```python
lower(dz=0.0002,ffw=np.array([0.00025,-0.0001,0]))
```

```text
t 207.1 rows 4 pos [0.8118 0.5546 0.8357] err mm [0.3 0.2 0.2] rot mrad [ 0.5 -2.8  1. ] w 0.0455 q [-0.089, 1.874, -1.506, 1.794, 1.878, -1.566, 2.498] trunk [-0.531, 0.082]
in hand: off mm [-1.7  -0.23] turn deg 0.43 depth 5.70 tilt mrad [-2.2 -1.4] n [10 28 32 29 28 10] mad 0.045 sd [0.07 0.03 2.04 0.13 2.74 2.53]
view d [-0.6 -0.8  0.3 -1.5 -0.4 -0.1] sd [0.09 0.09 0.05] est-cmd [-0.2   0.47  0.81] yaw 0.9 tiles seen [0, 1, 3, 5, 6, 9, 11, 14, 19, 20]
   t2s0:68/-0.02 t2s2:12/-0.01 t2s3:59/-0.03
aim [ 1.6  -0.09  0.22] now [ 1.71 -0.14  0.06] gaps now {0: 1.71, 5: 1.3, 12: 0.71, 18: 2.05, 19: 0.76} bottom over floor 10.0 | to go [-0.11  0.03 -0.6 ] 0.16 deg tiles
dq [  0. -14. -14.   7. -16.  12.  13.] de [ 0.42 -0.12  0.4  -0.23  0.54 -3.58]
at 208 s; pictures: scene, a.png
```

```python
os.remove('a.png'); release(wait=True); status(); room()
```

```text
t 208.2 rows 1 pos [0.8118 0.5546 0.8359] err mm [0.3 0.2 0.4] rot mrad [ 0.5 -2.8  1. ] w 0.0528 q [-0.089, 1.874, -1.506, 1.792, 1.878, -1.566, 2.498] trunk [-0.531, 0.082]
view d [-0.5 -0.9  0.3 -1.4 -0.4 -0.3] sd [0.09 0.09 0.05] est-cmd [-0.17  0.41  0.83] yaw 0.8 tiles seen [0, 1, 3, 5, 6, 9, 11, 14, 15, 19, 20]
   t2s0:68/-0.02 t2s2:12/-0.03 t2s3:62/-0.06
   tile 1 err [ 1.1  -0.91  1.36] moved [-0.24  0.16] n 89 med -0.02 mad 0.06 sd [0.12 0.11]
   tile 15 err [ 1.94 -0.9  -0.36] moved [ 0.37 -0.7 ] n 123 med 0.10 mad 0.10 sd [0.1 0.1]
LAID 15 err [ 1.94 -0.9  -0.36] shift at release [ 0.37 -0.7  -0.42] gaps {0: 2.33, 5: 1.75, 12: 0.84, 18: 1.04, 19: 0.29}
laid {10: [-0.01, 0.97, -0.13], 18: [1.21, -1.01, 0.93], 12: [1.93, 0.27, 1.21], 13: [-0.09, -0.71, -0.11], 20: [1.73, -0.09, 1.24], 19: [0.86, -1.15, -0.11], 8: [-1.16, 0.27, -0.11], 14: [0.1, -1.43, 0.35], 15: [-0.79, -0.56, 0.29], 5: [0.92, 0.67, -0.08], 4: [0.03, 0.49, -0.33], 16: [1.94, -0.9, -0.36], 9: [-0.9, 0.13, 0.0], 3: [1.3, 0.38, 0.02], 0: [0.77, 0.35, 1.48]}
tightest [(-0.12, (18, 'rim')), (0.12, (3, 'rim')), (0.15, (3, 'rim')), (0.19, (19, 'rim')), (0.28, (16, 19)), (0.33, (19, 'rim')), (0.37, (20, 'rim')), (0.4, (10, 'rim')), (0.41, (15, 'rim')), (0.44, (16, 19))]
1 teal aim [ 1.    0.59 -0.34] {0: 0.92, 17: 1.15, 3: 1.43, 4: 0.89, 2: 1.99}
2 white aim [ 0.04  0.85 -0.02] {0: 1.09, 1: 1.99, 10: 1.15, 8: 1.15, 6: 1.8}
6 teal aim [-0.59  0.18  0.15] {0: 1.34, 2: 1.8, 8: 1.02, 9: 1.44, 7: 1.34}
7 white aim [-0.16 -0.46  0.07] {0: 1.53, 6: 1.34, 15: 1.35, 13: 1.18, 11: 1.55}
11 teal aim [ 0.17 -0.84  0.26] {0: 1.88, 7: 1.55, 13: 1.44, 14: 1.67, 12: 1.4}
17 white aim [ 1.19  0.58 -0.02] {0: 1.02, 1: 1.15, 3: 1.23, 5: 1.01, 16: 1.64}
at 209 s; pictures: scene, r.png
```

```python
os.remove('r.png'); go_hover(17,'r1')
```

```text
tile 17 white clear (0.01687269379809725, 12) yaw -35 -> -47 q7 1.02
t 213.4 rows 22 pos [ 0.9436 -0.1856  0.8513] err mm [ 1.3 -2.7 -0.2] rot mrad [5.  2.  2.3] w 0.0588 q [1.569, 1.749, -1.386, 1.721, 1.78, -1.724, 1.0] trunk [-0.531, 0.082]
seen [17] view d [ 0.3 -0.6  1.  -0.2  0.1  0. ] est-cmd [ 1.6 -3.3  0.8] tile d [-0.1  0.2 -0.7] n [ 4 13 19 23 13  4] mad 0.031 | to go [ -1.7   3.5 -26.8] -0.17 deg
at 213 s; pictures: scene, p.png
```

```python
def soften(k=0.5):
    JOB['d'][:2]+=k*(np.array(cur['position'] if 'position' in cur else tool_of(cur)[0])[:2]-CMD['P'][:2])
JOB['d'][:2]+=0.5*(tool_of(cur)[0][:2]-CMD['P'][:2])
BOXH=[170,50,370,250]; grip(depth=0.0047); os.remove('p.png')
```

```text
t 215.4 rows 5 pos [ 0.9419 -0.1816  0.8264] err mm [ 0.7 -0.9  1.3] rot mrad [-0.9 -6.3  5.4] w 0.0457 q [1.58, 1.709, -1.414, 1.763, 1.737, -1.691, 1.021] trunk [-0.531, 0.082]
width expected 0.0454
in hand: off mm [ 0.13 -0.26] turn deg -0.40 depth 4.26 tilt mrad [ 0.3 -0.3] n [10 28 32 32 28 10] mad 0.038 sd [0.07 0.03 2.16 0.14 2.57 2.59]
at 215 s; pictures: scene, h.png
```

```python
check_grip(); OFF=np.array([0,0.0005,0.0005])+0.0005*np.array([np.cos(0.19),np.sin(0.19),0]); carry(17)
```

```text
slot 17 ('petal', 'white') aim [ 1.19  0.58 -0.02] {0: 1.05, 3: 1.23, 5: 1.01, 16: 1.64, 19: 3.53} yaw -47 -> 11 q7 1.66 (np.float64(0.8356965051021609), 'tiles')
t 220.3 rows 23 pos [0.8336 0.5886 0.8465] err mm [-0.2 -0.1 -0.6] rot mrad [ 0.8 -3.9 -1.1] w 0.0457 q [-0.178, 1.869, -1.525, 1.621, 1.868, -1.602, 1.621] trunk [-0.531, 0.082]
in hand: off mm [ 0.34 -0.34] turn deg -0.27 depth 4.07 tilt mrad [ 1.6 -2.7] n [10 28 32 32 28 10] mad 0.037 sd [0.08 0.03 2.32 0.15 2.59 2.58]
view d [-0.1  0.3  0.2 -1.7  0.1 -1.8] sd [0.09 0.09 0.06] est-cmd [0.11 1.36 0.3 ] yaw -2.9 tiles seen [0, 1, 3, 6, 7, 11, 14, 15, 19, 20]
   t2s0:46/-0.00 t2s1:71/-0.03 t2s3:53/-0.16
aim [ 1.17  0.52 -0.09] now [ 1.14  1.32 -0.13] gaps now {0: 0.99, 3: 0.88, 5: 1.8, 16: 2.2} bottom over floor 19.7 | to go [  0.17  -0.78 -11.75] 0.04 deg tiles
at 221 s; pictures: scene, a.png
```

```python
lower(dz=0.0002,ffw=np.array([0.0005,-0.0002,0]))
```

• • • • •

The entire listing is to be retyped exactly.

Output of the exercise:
```python
lower(dz=0.0002,ffw=np.array([0.00025,-0.0001,0]))
```

```text
t 207.1 rows 4 pos [0.8118 0.5546 0.8357] err mm [0.3 0.2 0.2] rot mrad [ 0.5 -2.8  1. ] w 0.0455 q [-0.089, 1.874, -1.506, 1.794, 1.878, -1.566, 2.498] trunk [-0.531, 0.082]
in hand: off mm [-1.7  -0.23] turn deg 0.43 depth 5.70 tilt mrad [-2.2 -1.4] n [10 28 32 29 28 10] mad 0.045 sd [0.07 0.03 2.04 0.13 2.74 2.53]
view d [-0.6 -0.8  0.3 -1.5 -0.4 -0.1] sd [0.09 0.09 0.05] est-cmd [-0.2   0.47  0.81] yaw 0.9 tiles seen [0, 1, 3, 5, 6, 9, 11, 14, 19, 20]
   t2s0:68/-0.02 t2s2:12/-0.01 t2s3:59/-0.03
aim [ 1.6  -0.09  0.22] now [ 1.71 -0.14  0.06] gaps now {0: 1.71, 5: 1.3, 12: 0.71, 18: 2.05, 19: 0.76} bottom over floor 10.0 | to go [-0.11  0.03 -0.6 ] 0.16 deg tiles
dq [  0. -14. -14.   7. -16.  12.  13.] de [ 0.42 -0.12  0.4  -0.23  0.54 -3.58]
at 208 s; pictures: scene, a.png
```

```python
os.remove('a.png'); release(wait=True); status(); room()
```

```text
t 208.2 rows 1 pos [0.8118 0.5546 0.8359] err mm [0.3 0.2 0.4] rot mrad [ 0.5 -2.8  1. ] w 0.0528 q [-0.089, 1.874, -1.506, 1.792, 1.878, -1.566, 2.498] trunk [-0.531, 0.082]
view d [-0.5 -0.9  0.3 -1.4 -0.4 -0.3] sd [0.09 0.09 0.05] est-cmd [-0.17  0.41  0.83] yaw 0.8 tiles seen [0, 1, 3, 5, 6, 9, 11, 14, 15, 19, 20]
   t2s0:68/-0.02 t2s2:12/-0.03 t2s3:62/-0.06
   tile 1 err [ 1.1  -0.91  1.36] moved [-0.24  0.16] n 89 med -0.02 mad 0.06 sd [0.12 0.11]
   tile 15 err [ 1.94 -0.9  -0.36] moved [ 0.37 -0.7 ] n 123 med 0.10 mad 0.10 sd [0.1 0.1]
LAID 15 err [ 1.94 -0.9  -0.36] shift at release [ 0.37 -0.7  -0.42] gaps {0: 2.33, 5: 1.75, 12: 0.84, 18: 1.04, 19: 0.29}
laid {10: [-0.01, 0.97, -0.13], 18: [1.21, -1.01, 0.93], 12: [1.93, 0.27, 1.21], 13: [-0.09, -0.71, -0.11], 20: [1.73, -0.09, 1.24], 19: [0.86, -1.15, -0.11], 8: [-1.16, 0.27, -0.11], 14: [0.1, -1.43, 0.35], 15: [-0.79, -0.56, 0.29], 5: [0.92, 0.67, -0.08], 4: [0.03, 0.49, -0.33], 16: [1.94, -0.9, -0.36], 9: [-0.9, 0.13, 0.0], 3: [1.3, 0.38, 0.02], 0: [0.77, 0.35, 1.48]}
tightest [(-0.12, (18, 'rim')), (0.12, (3, 'rim')), (0.15, (3, 'rim')), (0.19, (19, 'rim')), (0.28, (16, 19)), (0.33, (19, 'rim')), (0.37, (20, 'rim')), (0.4, (10, 'rim')), (0.41, (15, 'rim')), (0.44, (16, 19))]
1 teal aim [ 1.    0.59 -0.34] {0: 0.92, 17: 1.15, 3: 1.43, 4: 0.89, 2: 1.99}
2 white aim [ 0.04  0.85 -0.02] {0: 1.09, 1: 1.99, 10: 1.15, 8: 1.15, 6: 1.8}
6 teal aim [-0.59  0.18  0.15] {0: 1.34, 2: 1.8, 8: 1.02, 9: 1.44, 7: 1.34}
7 white aim [-0.16 -0.46  0.07] {0: 1.53, 6: 1.34, 15: 1.35, 13: 1.18, 11: 1.55}
11 teal aim [ 0.17 -0.84  0.26] {0: 1.88, 7: 1.55, 13: 1.44, 14: 1.67, 12: 1.4}
17 white aim [ 1.19  0.58 -0.02] {0: 1.02, 1: 1.15, 3: 1.23, 5: 1.01, 16: 1.64}
at 209 s; pictures: scene, r.png
```

```python
os.remove('r.png'); go_hover(17,'r1')
```

```text
tile 17 white clear (0.01687269379809725, 12) yaw -35 -> -47 q7 1.02
t 213.4 rows 22 pos [ 0.9436 -0.1856  0.8513] err mm [ 1.3 -2.7 -0.2] rot mrad [5.  2.  2.3] w 0.0588 q [1.569, 1.749, -1.386, 1.721, 1.78, -1.724, 1.0] trunk [-0.531, 0.082]
seen [17] view d [ 0.3 -0.6  1.  -0.2  0.1  0. ] est-cmd [ 1.6 -3.3  0.8] tile d [-0.1  0.2 -0.7] n [ 4 13 19 23 13  4] mad 0.031 | to go [ -1.7   3.5 -26.8] -0.17 deg
at 213 s; pictures: scene, p.png
```

```python
def soften(k=0.5):
    JOB['d'][:2]+=k*(np.array(cur['position'] if 'position' in cur else tool_of(cur)[0])[:2]-CMD['P'][:2])
JOB['d'][:2]+=0.5*(tool_of(cur)[0][:2]-CMD['P'][:2])
BOXH=[170,50,370,250]; grip(depth=0.0047); os.remove('p.png')
```

```text
t 215.4 rows 5 pos [ 0.9419 -0.1816  0.8264] err mm [ 0.7 -0.9  1.3] rot mrad [-0.9 -6.3  5.4] w 0.0457 q [1.58, 1.709, -1.414, 1.763, 1.737, -1.691, 1.021] trunk [-0.531, 0.082]
width expected 0.0454
in hand: off mm [ 0.13 -0.26] turn deg -0.40 depth 4.26 tilt mrad [ 0.3 -0.3] n [10 28 32 32 28 10] mad 0.038 sd [0.07 0.03 2.16 0.14 2.57 2.59]
at 215 s; pictures: scene, h.png
```

```python
check_grip(); OFF=np.array([0,0.0005,0.0005])+0.0005*np.array([np.cos(0.19),np.sin(0.19),0]); carry(17)
```

```text
slot 17 ('petal', 'white') aim [ 1.19  0.58 -0.02] {0: 1.05, 3: 1.23, 5: 1.01, 16: 1.64, 19: 3.53} yaw -47 -> 11 q7 1.66 (np.float64(0.8356965051021609), 'tiles')
t 220.3 rows 23 pos [0.8336 0.5886 0.8465] err mm [-0.2 -0.1 -0.6] rot mrad [ 0.8 -3.9 -1.1] w 0.0457 q [-0.178, 1.869, -1.525, 1.621, 1.868, -1.602, 1.621] trunk [-0.531, 0.082]
in hand: off mm [ 0.34 -0.34] turn deg -0.27 depth 4.07 tilt mrad [ 1.6 -2.7] n [10 28 32 32 28 10] mad 0.037 sd [0.08 0.03 2.32 0.15 2.59 2.58]
view d [-0.1  0.3  0.2 -1.7  0.1 -1.8] sd [0.09 0.09 0.06] est-cmd [0.11 1.36 0.3 ] yaw -2.9 tiles seen [0, 1, 3, 6, 7, 11, 14, 15, 19, 20]
   t2s0:46/-0.00 t2s1:71/-0.03 t2s3:53/-0.16
aim [ 1.17  0.52 -0.09] now [ 1.14  1.32 -0.13] gaps now {0: 0.99, 3: 0.88, 5: 1.8, 16: 2.2} bottom over floor 19.7 | to go [  0.17  -0.78 -11.75] 0.04 deg tiles
at 221 s; pictures: scene, a.png
```

```python
lower(dz=0.0002,ffw=np.array([0.0005,-0.0002,0]))
```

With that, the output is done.